Canonical layer (deterministic; gates enforce)

Area Role Authoritative files
Corpus Claims, assumptions, symbols, mapping corpus/papers/<id>/*.json (except sidecars below)
Formal Machine-checked math formal/**/*.lean
Publication Manifest, theorem cards, portal export publish_manifest, theorem_cards.json, manifest.json, portal/.generated/corpus-export.json
Validation Schema, normalization, provenance, graph, coverage sm_pipeline.validate.gate_engine

LLM outputs must not bypass this layer. Models do not own validation, publication, coverage metrics, dependency graph truth in the manifest sense, or kernel linkage truth.

Suggestion layer (human review; warn-only schema checks for some sidecars)

Artifact Purpose
suggested_claims.json Pandoc / optional extractors; not canonical
llm_claim_proposals.json, llm_mapping_proposals.json, llm_lean_proposals.json Prime Intellect proposal bundles (human_review_only; metadata uses llm_run_provenance.schema.json); Lean bundle suggests find/replace pairs for human-gated proof-repair-apply only
suggested_assumptions.json, suggested_symbols.json, suggested_mapping.json Structured suggestion wrappers (schemas under schemas/); promote only after review

Promotion path: review -> merge into canonical JSON -> just publish-artifacts -> just validate.

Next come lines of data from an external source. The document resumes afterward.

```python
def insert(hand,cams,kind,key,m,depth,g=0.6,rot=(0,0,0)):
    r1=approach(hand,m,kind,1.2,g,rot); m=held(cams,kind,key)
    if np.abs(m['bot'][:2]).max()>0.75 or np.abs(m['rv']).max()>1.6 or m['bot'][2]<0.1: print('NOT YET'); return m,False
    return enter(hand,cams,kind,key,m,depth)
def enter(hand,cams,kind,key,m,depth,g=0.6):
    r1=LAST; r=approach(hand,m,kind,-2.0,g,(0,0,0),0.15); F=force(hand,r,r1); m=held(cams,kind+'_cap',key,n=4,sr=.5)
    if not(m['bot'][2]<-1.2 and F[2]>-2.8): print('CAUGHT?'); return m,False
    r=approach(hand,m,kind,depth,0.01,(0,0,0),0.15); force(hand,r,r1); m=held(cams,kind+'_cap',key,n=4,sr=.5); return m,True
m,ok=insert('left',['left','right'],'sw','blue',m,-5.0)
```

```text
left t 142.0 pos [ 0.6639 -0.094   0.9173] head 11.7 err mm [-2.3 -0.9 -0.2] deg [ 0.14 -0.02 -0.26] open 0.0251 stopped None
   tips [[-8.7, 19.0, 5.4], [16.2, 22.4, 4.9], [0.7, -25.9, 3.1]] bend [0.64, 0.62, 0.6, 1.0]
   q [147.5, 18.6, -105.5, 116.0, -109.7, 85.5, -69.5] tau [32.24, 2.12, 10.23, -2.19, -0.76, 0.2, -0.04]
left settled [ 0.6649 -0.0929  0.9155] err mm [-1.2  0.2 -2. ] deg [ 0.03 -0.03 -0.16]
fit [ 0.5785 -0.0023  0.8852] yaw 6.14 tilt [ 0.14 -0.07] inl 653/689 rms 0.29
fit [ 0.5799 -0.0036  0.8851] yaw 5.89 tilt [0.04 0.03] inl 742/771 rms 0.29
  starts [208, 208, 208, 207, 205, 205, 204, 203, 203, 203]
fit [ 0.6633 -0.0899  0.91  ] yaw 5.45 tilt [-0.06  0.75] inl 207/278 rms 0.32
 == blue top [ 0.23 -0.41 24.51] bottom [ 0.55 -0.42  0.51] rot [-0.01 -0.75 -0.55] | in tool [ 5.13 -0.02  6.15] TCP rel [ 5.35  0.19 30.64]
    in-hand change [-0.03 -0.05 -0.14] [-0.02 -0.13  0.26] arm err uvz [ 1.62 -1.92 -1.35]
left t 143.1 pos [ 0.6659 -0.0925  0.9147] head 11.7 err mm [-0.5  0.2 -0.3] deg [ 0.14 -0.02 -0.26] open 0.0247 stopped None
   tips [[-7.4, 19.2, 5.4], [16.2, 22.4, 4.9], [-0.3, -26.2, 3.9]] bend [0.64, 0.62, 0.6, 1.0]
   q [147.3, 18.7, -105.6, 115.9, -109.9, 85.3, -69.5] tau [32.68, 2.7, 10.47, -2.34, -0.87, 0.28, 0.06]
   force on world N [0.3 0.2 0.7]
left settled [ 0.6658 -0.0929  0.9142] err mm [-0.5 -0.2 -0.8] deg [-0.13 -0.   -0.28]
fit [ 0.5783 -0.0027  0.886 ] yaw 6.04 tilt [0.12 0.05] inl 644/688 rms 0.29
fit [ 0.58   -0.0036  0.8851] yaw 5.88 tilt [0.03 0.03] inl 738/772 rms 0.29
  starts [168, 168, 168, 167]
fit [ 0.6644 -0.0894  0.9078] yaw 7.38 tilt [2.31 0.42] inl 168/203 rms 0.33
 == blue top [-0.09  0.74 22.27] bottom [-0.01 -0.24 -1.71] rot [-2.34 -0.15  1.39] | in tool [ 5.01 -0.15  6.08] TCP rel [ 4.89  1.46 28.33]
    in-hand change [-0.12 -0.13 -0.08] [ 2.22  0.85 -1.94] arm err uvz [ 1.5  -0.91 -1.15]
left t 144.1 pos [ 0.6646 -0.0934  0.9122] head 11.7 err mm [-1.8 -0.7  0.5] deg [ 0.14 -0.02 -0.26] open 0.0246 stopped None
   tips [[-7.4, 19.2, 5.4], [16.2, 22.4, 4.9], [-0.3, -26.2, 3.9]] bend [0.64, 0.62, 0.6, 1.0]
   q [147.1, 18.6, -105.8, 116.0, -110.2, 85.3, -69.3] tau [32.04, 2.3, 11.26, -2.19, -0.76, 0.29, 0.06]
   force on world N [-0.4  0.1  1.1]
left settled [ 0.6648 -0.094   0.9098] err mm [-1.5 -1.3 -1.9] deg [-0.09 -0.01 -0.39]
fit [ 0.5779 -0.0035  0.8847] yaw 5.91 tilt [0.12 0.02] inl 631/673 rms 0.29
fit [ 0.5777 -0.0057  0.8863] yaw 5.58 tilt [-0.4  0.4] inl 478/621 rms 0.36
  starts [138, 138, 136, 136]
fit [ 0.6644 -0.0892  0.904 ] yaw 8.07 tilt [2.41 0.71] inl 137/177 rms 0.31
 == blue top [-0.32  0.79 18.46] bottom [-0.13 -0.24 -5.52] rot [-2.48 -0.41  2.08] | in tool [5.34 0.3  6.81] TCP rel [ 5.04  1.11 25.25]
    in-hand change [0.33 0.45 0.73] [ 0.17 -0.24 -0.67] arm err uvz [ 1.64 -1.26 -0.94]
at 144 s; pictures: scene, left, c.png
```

Risk register (code touchpoints)

Risk Location Mitigation
Scaffold placeholder mistaken for real extraction pipeline/src/sm_pipeline/extract/claims.py Explicit --mode on extract-claims; extraction_run.json records extraction_mode and placeholder_claim_written
Unresolved links dropped silently pipeline/src/sm_pipeline/extract/normalize.py Preserve IDs on linked_*_unresolved fields; audit in normalization_report.json
Stale dependency_graph / kernel_index on republish pipeline/src/sm_pipeline/publish/manifest.py Recompute from current cards and corpus/kernels.json each publish (opt-out: SM_PUBLISH_REUSE_MANIFEST_GRAPHS=1)
Weak integrity fingerprint pipeline/src/sm_pipeline/publish/manifest.py build_hash_version 2: content-addressed digest of canonical inputs
LLM-proposed Lean edits applied without review pipeline/src/sm_pipeline/cli/llm_proposals.py, proof-repair-apply Generation writes only llm_lean_proposals.json; promotion uses llm-lean-proposals-to-apply-bundle then proof-repair-apply with explicit acknowledgement; lake build + validate-all remain the bar
Dependency edges are heuristic pipeline/src/sm_pipeline/formalize/lean_deps.py Theorem cards carry dependency_extraction_method: lean_source_regex_tier0

Model provenance

Every LLM run that produces committed suggestion artifacts should record provider, model, parameters, prompt template hash, input digests, token usage, and timestamps (see schemas/llm_run_provenance.schema.json and prime-intellect-llm.md).

Related ADRs

  • ADR 0007 — human-gated apply; no autonomous corpus writes
  • ADR 0008 — historical v0.1 deferral; optional worker added later
  • ADR 0011 — Prime Intellect suggest-only CLI
  • ADR 0012 — canonical publish and hash semantics

Manual E2E checklist

Step-by-step scenarios (scaffold modes, normalization, sidecars, publish/hash) are in testing/trust-hardening-e2e-scenarios.md.